Fortnite is one of those games that forces someone like me — someone who is supposed to see trends coming — to recalibrate. All through 2017, I was playing and enjoying PlayerUnknown’s Battlegrounds, and I also loved writing about it because I understood it. It’s a lot easier to write about something that you get.
With Fortnite? Well, I’ve struggled.
Fortnite is fine. I’ve spent 10 hours in its take on the battle royale genre, and the worst thing I can say is that I don’t feel anything when I play it. If I interrogate my reaction to Fortnite, I think that 500+ hours of PUBG has made me numb. Epic’s remix on the last-player-standing shooter is fast, arcadey, and silly, and I can appreciate those things, but they are not why I show up for the battle royale. I’m here for the tension.

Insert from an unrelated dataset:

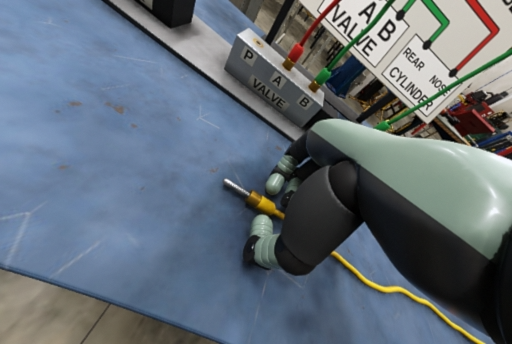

But I am in the minority. Other players and people who do not traditionally play games as often all seem to prefer Fortnite, and I think this is for a couple of reasons. Yes, the arcade-style action on a smaller map is appealing, but that is overthinking what is happening here. The real reason that Fortnite is the game of the people is because it runs excellent on consoles and now mobile. As much as I’ve turned into a snooty PC elitist over the last five years (I’m playing a review game on console right now because the PC code isn’t ready, and I can’t shake the feeling that I’m not playing the “real” game, which is stupid), let’s not pretend consoles don’t have a much larger and broader audience in markets like the United States and Western Europe.
So is it a bad sign for PC that the console-optimized game Fortnite has dominated its PC-first counterpart PUBG? I don’t think so. Let’s ignore that we have room for all of these options. I would argue that PC is the trendsetter. It’s the platform where content creators on Twitch and YouTube set the tone.
Fortnite superstar Ninja can livestream to more than 100,000 people on his PC, and then the majority of those people will pick up the game on their PlayStation 4 or Xbox One. This goes beyond influencers, though.
It’s important that the last two tectonic shifts in the conversation around gaming both started on PC. We have battle royale happening right now, and that follows the meteoric rise of Minecraft. Fortnite may have launched on everything at the same time, but it was aping a game mode that PUBG made popular on Steam. And that was the first standalone game from a modmaker who added battle royale into PC survival games H1Z1 and DayZ. So these phenomenons consistently start on PC before expanding out to every other platform imaginable since. Could battle royale or Minecraft have started on other platforms? Maybe, but they didn’t. When it comes to experimentation and innovation, the PC is still the leader. As an aside, this is why I prefer Vive and Oculus Rift to the PlayStation VR — experimental VR is so cool, and PC is where that is happening.
And sure, the smartphone has disrupted gaming, but Candy Crush Saga is still the top-grossing iOS game. That came out in 2012. So until the mobile market shakes that stagnation, it’s going to have to continue jumping on the bandwagons that the PC is pulling.